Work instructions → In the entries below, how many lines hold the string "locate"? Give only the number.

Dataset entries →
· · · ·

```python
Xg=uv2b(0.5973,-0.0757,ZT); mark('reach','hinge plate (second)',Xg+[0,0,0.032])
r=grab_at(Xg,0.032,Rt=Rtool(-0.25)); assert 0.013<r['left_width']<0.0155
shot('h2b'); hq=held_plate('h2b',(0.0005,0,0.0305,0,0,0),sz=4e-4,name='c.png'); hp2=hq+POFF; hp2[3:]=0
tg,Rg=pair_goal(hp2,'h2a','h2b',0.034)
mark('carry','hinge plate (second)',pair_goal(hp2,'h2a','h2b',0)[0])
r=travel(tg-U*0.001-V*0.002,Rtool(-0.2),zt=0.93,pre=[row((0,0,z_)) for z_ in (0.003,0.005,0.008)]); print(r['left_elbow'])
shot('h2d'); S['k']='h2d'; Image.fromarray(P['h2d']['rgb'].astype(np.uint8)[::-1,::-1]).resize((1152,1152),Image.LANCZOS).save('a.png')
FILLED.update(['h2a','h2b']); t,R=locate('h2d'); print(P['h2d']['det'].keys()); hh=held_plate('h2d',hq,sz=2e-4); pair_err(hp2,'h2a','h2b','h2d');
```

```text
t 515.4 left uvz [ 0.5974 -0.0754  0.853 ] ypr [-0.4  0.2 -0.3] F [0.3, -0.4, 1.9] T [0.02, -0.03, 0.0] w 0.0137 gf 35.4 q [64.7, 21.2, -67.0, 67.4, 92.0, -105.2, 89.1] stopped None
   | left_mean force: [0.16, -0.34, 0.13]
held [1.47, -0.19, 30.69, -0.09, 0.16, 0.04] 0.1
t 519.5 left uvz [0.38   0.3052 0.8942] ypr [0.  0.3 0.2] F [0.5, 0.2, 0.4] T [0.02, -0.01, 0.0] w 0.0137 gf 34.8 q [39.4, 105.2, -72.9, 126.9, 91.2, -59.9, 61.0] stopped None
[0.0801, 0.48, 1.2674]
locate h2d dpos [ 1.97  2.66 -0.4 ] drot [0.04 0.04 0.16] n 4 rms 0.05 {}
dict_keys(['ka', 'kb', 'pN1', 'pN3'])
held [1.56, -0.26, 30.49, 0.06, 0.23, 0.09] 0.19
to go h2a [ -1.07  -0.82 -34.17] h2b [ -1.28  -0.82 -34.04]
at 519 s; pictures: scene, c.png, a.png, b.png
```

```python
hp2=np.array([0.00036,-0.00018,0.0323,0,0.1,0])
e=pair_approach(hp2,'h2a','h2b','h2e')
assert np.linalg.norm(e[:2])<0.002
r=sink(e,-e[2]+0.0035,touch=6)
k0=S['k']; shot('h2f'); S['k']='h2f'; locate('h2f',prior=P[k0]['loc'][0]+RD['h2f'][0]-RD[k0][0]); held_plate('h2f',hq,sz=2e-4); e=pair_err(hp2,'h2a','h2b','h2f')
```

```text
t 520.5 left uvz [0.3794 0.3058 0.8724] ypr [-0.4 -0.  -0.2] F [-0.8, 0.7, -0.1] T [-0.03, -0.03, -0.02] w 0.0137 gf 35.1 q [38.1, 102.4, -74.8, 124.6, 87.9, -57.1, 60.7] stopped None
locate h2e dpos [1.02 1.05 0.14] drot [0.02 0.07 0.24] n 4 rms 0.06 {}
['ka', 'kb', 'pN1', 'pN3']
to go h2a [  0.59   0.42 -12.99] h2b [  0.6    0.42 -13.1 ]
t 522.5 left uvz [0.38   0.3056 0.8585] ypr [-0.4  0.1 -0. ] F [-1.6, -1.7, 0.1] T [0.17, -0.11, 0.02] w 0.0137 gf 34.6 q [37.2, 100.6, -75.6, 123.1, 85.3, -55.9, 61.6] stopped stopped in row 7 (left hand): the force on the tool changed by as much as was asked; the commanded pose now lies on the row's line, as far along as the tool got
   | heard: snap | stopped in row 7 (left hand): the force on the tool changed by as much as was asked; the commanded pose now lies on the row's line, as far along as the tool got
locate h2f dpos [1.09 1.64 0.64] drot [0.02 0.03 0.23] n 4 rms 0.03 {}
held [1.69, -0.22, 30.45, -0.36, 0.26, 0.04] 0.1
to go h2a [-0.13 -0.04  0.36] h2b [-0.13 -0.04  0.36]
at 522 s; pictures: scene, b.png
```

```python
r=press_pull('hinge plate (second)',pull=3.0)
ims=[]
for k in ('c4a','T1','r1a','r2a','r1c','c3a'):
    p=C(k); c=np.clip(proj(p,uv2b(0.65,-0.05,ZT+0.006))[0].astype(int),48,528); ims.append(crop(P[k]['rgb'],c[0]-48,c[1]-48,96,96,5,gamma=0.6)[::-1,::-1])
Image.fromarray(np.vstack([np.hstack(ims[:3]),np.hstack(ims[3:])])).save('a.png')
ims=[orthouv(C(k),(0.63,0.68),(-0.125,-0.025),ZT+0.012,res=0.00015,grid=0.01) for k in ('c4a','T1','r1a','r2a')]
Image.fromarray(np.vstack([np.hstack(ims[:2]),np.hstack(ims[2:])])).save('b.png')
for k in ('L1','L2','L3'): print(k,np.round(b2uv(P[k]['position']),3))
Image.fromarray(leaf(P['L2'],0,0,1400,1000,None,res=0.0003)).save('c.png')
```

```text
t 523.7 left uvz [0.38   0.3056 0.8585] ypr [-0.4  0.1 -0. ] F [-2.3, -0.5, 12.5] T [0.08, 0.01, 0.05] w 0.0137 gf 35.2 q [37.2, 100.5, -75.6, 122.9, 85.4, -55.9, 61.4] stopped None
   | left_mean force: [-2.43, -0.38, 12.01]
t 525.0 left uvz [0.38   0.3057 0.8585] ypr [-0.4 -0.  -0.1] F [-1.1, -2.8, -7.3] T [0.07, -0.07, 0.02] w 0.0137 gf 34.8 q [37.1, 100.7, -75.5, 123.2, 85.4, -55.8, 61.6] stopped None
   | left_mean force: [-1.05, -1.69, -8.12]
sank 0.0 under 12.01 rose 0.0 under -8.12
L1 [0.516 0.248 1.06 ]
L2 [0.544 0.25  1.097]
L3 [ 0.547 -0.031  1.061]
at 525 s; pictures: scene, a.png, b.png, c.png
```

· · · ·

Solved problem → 5